Axioms of Piers Clement - Frequently asked questions
Is the story of the Axioms fact or fantasy?
Completely true, every word. It all happened as described and the texts are in their original
form.
Do you think in terms of a secret society with a hierarchy of initiated people?
Far from it! The Axioms are all about openness and honesty. But it's important that
things don't get into the hands of people who misuse or misunderstand them, or
unwittingly pass them to others who might misuse or misunderstand them. Compare it
with bedroom secrets within a family, or financial secrets within a company. Every
organization needs some area which is not exposed to the outside world.
Why bother to do all this? Why not just relax and enjoy your early retirement?
Definite awareness of a mission, dictated from a higher (cosmic? transpersonal?) source
The Axioms have brought me strength and happiness. If they can help another, so
much the better.
An attempt to communicate with others e.g. those with similar experience or a
professional interest, and thereby increase my own understanding of the situation.
The human spirit isn't made for sitting still. There's always an urge to do something.
Why via the Internet?
The Internet is entirely in tune with the spirit of the Axioms - modern, boundless,
anti-authoritarian. And hypertext is a very congenial way of reading and writing - instead
of starting at the beginning and working towards the end, one follows links according
to one's interest and goes back to see which paths have not yet been trodden.
Why waste so much time on this when there is so much hunger, suffering, violence
and deprivation in the world?
A positive attitude to life and to relations between living beings can help in the long
run to eliminate hunger, suffering, violence and deprivation.
Don't you ever wonder, perhaps the Axioms are merely the product of a damaged
mind?
Of course I considered this possibility and rejected it on several grounds:
The experiences were entirely positive without the expected corresponding negative
elements. Hyperactivity without a time of inactivity, elation without a time of depression,
clarity without a time of confusion.
As mentioned above the Axioms have had a measurable positive effect on my personal
life.
The Axioms include material completely unknown to me at the time, which I've later been able to
find again in various literary sources.
What have the axioms to do with religion?
Everything and nothing. I've not enjoyed/suffered a religious upbringing so am free
from a whole lot of prejudices on that subject (although have developed a whole lot
of others as a result of observing the past horrors perpetrated in the name of authoritarian
religion). You won't find words like "god", "heaven", "love" and "sin" anywhere in the Axioms
because those words have too many traditional associations. But the religious
experience is common property to everyone and that can be found in the Axioms.

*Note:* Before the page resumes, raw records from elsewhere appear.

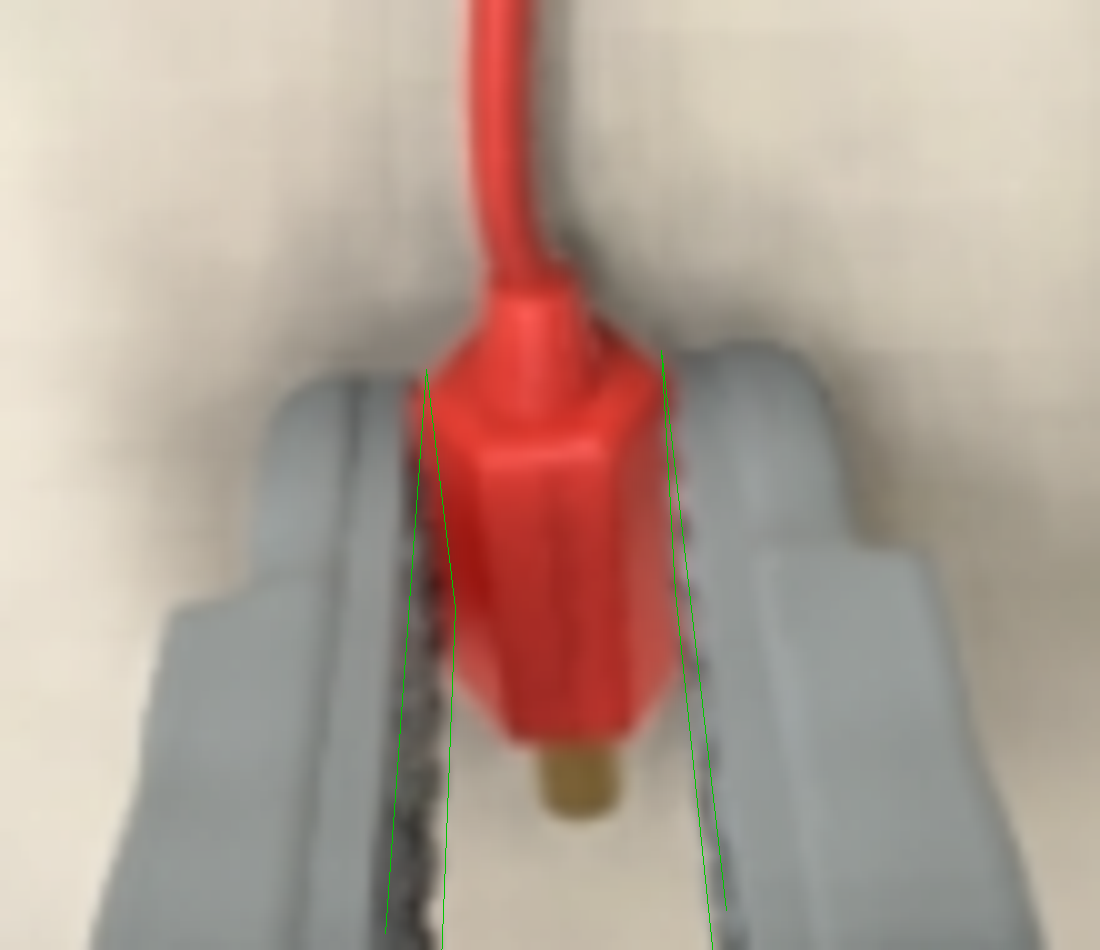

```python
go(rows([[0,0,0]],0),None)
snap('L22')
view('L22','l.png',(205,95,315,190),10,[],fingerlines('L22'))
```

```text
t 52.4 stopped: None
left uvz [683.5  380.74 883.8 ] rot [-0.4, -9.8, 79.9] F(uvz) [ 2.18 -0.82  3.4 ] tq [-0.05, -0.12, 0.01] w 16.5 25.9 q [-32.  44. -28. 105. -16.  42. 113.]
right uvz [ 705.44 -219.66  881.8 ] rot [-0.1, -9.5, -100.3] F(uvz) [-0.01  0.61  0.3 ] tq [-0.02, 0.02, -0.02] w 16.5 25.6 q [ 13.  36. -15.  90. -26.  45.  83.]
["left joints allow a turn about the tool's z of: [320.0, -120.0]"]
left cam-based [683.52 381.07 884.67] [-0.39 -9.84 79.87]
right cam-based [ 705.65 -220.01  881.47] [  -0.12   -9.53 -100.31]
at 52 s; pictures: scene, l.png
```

The chapter on life style seems ascetic, almost forbidding. How can you talk about
delight?
The Axioms are not authoritarian. Everyone can define the life-style rules appropriate
to his/her particular situation, those quoted are merely an example. But within the limits
of those rules it is perfectly possible to enjoy a complete range of pleasurable
physical and mental experience.
On the one hand you talk of the will to attain ultimate goals and on the other you say the future is
completely determined. How can this be?
This is an old chestnut which has been tossed back and forth over the centuries by
far better minds. Let's put my view: there is for each person a correct, predetermined
path. If we exercise our will to try to progress along this path, all doors will open for us.
If we try to move in a contrary direction it will only lead to trouble of one sort or the other.